From that incident onwards there were regular reports from people living in the vicinity of Wied Ghammieq that at night there were clear sounds of anguished wails and screams from the “living dead” and these were certainly frequent enough to ensure the cemetery was given a very wide berth at night. Lights of lanterns at night were also reported.
To further strengthen the legend of Wied Ghammieq being “The Cemetery of The Damned” as recently as the 1980s tragedy struck in the area when two brothers and two girls lost their lives from drowning and shortly after a construction worker also lost his life in a work accident.

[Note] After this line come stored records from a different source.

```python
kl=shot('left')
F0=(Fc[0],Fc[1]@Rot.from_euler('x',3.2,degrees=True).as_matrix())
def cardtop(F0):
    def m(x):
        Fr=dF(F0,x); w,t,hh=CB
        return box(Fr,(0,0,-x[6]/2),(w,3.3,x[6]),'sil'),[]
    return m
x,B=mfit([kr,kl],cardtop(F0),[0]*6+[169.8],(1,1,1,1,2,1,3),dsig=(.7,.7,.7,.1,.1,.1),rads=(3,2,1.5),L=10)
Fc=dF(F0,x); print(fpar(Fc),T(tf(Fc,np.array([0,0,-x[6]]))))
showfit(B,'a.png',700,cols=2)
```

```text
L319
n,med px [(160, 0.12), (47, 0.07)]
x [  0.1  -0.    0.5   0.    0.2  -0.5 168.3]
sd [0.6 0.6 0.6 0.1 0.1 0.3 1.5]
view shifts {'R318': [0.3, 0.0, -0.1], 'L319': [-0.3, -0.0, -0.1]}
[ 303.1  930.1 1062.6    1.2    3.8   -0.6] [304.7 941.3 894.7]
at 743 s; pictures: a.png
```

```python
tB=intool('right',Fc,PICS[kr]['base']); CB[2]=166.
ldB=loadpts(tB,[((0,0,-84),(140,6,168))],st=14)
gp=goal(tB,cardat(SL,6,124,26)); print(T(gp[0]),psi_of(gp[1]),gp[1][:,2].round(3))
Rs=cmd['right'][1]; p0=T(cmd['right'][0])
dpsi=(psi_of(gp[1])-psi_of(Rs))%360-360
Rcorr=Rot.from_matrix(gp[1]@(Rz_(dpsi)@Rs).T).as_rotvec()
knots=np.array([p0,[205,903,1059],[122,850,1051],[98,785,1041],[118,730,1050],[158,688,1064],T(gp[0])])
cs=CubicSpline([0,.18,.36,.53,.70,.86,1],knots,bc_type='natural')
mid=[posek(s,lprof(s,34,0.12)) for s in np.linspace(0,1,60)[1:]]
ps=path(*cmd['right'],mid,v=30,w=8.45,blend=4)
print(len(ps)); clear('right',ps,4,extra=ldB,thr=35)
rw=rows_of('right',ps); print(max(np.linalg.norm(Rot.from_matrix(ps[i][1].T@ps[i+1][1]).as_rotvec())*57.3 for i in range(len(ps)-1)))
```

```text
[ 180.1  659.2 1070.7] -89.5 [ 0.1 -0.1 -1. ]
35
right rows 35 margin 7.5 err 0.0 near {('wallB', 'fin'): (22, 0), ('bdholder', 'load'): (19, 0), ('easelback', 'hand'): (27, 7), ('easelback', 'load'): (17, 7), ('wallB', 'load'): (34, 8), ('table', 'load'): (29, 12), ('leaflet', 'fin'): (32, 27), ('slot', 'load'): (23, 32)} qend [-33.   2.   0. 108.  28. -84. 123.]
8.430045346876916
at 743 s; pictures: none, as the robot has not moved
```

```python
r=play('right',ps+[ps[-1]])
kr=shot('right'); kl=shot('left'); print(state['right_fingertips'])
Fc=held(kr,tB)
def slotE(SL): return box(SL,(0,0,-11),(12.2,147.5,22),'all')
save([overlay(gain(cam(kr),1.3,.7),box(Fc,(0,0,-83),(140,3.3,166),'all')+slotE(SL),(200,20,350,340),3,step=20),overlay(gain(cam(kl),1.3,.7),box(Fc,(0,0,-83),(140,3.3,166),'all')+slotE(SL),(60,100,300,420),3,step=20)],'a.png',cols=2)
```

The epidemic was extinguished within a year but further cholera outbreaks took place in 1847, 1850, 1854, 1856, 1865, 1867, 1887 and 1911.
Equally macabre was the Valletta locality of the mysterious Chapel of Bones built by the monk Knight Fra Giorgio Nibbia at the Sacred Infirmary of the Order’s hospital and dedicated to Our Lady of Mercy. Nibbia decreed that the walls of the chapel be adorned and decorated with the skulls and bones of people who died at the hospital.
Thankfully the chapel was destroyed by German bombing during the Second World War.